Finding Graph from eigenvectors

Question

I have an matrix A whose columns I want as the eigenvectors of the Laplacian of a graph. I can take any real eigenvalues such that the graph exists. How do I go from here to reconstructing the graph ? The only approach I could think of was one where I take random eigenvalues in the diagonal matrix and then just multiply by the eigenvector matrix and its inverse and then see what graph pops out. This won't ensure that I end up with a Laplacian for an actual graph. Any suggestions or ideas are highly appreciated.

Answer 1

You can't construct a graph in this way from any given collection of eigenvectors. Some basic results in spectral graph theory give us the following properties of the Laplacian:

1. The Laplacian matrix is positive semidefinite
2. The multiplicity of $0$ as an eigenvalue of $L$ is the number of connected components of our graph and its eigenspace is spanned by the indicator vectors of the graph components.

The indicator vector of a subset $X$ of the graph vertices is the vector that is constant over $X$, $$ \mathbf 1_X(i) = \begin{cases} 1 &\text{if } i \in X \\ 0 &\text{otherwise.} \end{cases} $$

For a collection of vectors to be the eigenvectors of a Laplacian matrix, that collection has to include indicator vectors for the graph components.

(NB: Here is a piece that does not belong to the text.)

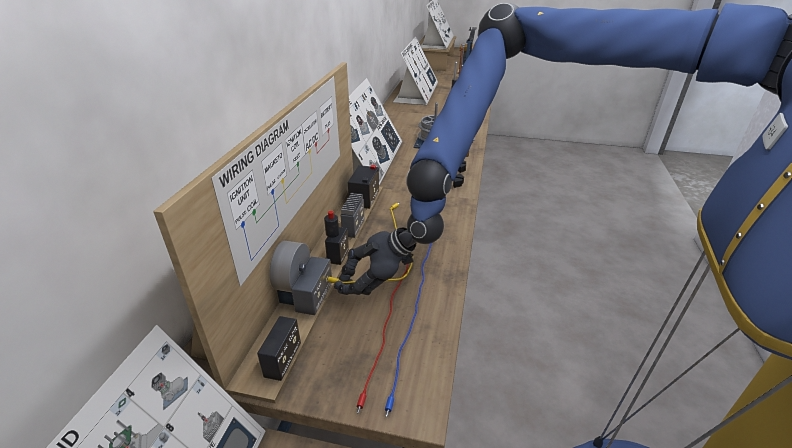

Each other vector must be orthogonal to these indicator vectors and their corresponding eigenvalue must be positive. If the columns of $A$ are orthogonal and the first $k$ are indicator vectors of the desired components, then for an arbitrary sequence of positive real numbers $\lambda_{k+1}, \lambda_{k+2} \ldots, \lambda_n$, the matrix $$ L = \sum_{i=k+1}^n \lambda_i \mathbf a_i \mathbf a_i^T, $$ is the Laplacian matrix of a weighted, undirected graph with $k$ components. Most graphs constructed this way will be dense.